Christie Long is a small animal veterinarian with 10 years experience in medicine, surgery, and acupuncture. As PetCoach's Chief Veterinarian, she directs a global team of veterinarians fielding inquiries regarding all aspects of pet car...

Here's what you need to know about some of the most popular natural flea treatments

Many people swear by natural remedies for keeping their pets flea-free. But do they really work? And even more important, are they safe? Both dogs and cats can experience serious diseases secondary to fleabites. I've rounded up all the info you need to know about some of the most common natural flea treatments so you can keep your beloved pets free of those nasty varmints in the safest way possible.

Diatomaceous earth

Diatomaceous earth is a product that is mined from the earth. It’s actually the microscopic, fossilized remains of very tiny sea organisms known as diatoms. Most commonly, diatomaceous earth is a component of many “natural” pesticides.
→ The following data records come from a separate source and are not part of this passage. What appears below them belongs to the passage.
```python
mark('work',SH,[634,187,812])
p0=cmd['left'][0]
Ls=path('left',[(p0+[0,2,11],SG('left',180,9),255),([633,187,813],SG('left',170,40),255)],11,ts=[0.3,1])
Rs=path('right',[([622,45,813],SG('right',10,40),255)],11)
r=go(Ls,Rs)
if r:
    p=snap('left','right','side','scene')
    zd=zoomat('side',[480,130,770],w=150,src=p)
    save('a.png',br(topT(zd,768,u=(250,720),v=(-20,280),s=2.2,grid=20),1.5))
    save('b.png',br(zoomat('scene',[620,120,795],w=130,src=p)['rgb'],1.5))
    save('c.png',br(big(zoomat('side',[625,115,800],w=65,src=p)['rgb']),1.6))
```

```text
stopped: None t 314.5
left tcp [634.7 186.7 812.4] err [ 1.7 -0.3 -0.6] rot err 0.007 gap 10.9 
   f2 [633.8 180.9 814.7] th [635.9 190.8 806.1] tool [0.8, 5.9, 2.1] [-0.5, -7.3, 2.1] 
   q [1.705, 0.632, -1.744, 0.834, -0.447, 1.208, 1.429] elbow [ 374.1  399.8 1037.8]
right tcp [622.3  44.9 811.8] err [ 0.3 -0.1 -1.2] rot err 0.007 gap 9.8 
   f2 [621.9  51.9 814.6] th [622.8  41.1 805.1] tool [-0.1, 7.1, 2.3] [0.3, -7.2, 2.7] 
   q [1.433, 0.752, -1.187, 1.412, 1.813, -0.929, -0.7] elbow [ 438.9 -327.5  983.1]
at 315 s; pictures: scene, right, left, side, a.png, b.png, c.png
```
Because a form of silica is a component of diatomaceous earth and because silica has sharp edges, diatomaceous earth can help to dry out or “desiccate” the external skeleton (exoskeleton) of insects, thus causing them to die and hopefully stop bothering your beloved pet.
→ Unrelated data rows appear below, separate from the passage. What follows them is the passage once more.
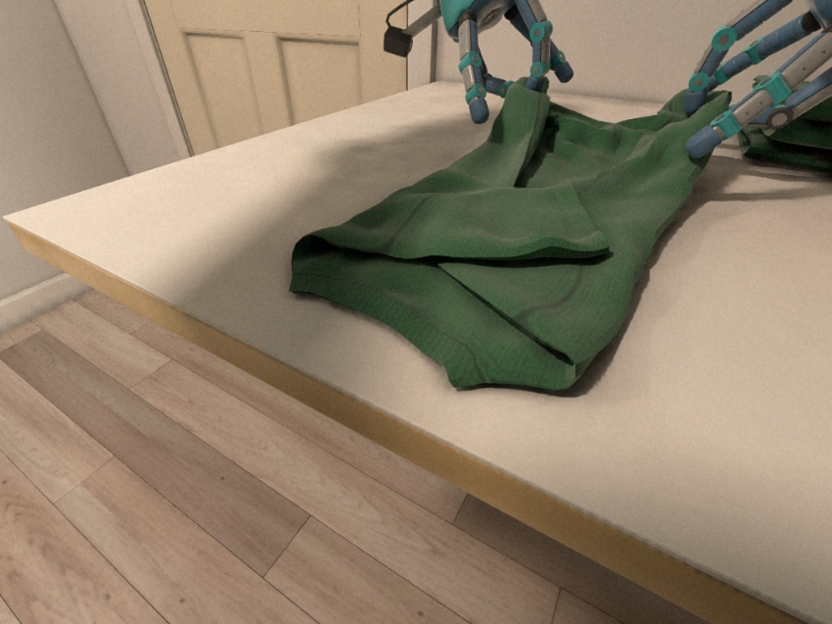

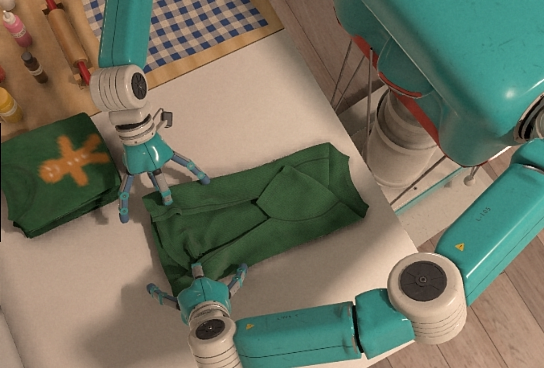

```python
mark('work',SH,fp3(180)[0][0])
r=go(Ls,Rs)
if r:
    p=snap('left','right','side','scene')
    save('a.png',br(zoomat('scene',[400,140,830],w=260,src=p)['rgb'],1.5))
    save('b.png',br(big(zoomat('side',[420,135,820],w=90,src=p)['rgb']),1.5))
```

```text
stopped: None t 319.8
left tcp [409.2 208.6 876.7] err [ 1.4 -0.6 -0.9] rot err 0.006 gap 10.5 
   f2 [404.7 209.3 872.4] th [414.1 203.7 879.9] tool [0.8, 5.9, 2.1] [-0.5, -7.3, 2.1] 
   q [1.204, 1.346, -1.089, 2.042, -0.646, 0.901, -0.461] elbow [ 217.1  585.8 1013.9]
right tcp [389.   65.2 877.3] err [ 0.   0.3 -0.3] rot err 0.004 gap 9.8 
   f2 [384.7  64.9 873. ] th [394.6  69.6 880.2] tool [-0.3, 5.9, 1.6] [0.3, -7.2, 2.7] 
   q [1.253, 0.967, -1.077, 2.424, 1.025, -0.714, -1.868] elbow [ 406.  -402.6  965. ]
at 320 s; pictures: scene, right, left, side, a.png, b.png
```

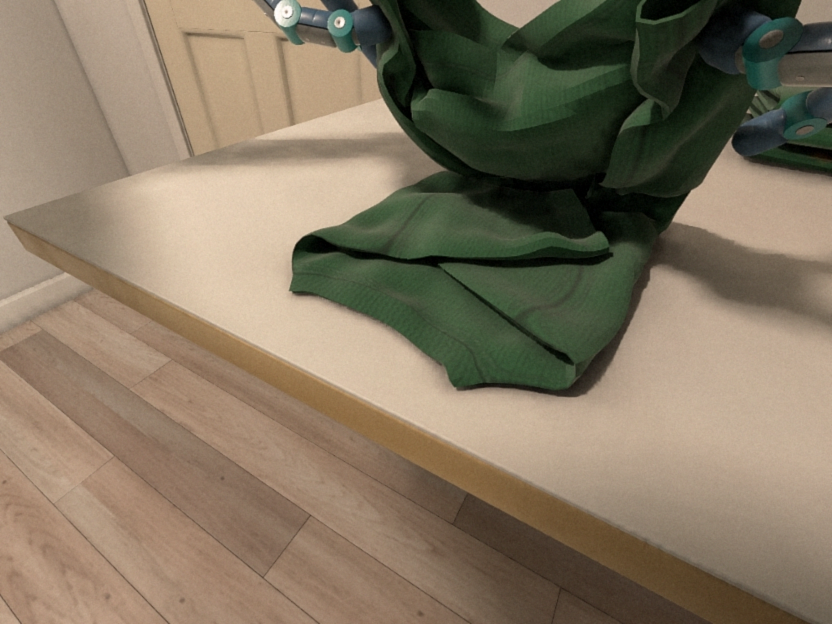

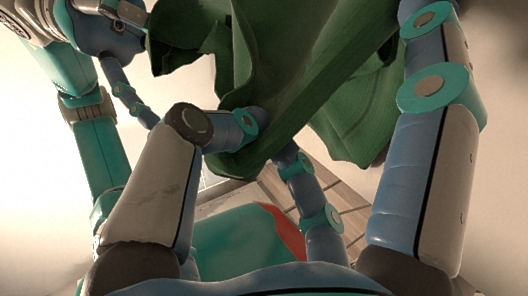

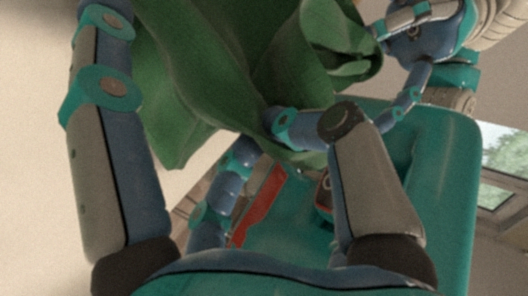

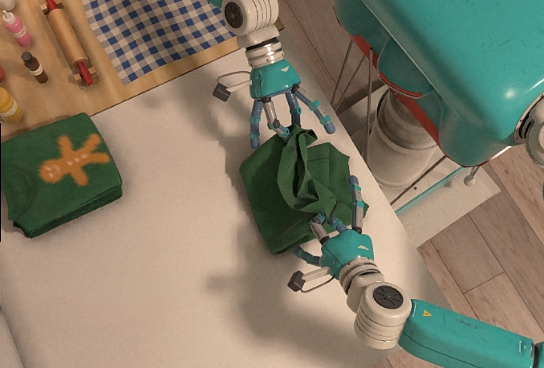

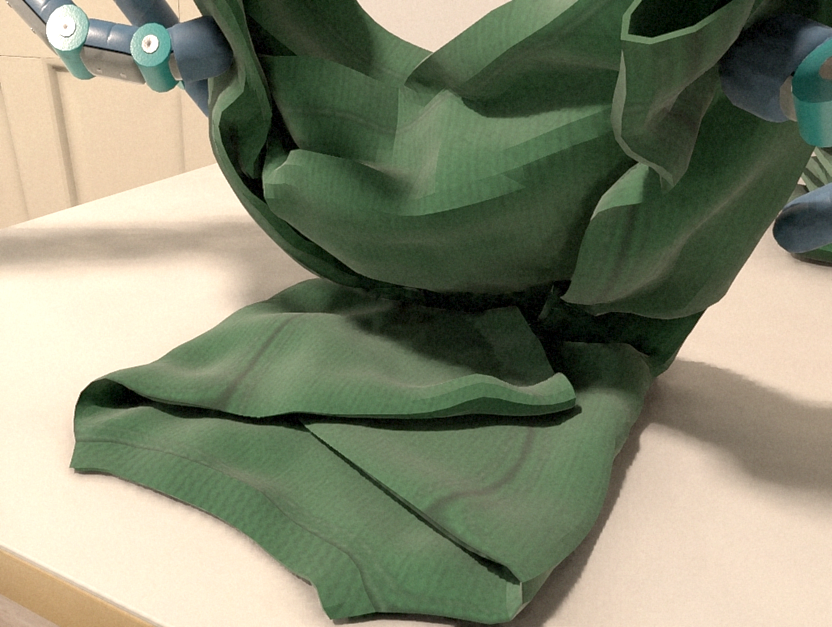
Because of the way it works, diatomaceous earth has to be applied topically to kill fleas on pets. Because it’s a silica-containing powder, it can be quite irritating to the respiratory tract if inhaled, especially to cats. And because it has to be in contact with the fleas themselves to work, you kind of have to put it all over your pet, which increases the risk of respiratory interference (and also the chance that your pet will look like that Pigpen kid in the Charlie Brown cartoons). So it’s likely this isn’t a very practical or efficacious treatment for fleas.

Garlic

Some people swear by garlic for its insect-killing properties, but not only have I not seen proof that it actually works, I’d be extremely cautious when feeding it to my pets. Garlic, if eaten in sufficient quantities, can cause anemia (low red blood cell numbers), and cats are the most sensitive to this reaction.

The estimated toxic dose of garlic for cats is 1 gram per kilogram of body weight and for dogs it’s 3 to 6 grams per kilo. If an average head of garlic weighs about 28 grams (thank you, Google), then even a couple of cloves can cause consequences, especially in cats. The bottom line is that garlic just doesn’t have enough efficacy as a flea-fighter to warrant taking the risk of making your pet seriously ill by using it for that purpose.

Environmental treatment

If you’re sure your pet doesn’t have fleas and you just want to treat the environment to keep the fleas at bay, there are some commercial products that are extremely safe and actually effective for this purpose. Fleabusters has safe products for your yard and your home that will drive down the flea population. This may be an excellent strategy for keeping your pet flea-free, especially if used in conjunction with a good-quality monthly pharmaceutical flea preventive.

Essential oils

Neem oil is a component of many natural flea products, and alternative vets say that it may actually have some efficacy. It’s a vegetable oil pressed from the fruits and seeds of a type of evergreen that’s native to the Indian subcontinent. Although it has some efficacy against fleas, be aware that it’s fairly short-lived, and most veterinarians who recommend this product to pet parents in search of a natural flea product suggest using it every 2 to 3 days.

It’s important to remember that cats and dogs can have severe reactions to certain essential oils, either focused at the site of administration or more systemic. It’s best to avoid the use of them on your pets, especially if the skin is already irritated or infected.

Good old-fashioned flea-combing

Here’s a natural flea-fighting remedy that actually works. Flea combs are designed to have very little space in between the teeth, so when you comb through your pet’s fur, you’ll be able to pull out the fleas and send them to a watery death (actually, rubbing alcohol works best). But flea-combing needs to be done frequently — like daily — and while your 4-pound Chihuahua might not mind the additional attention, it hardly seems like a practical approach for those of us with jobs and other responsibilities, especially if we have pets of a larger size.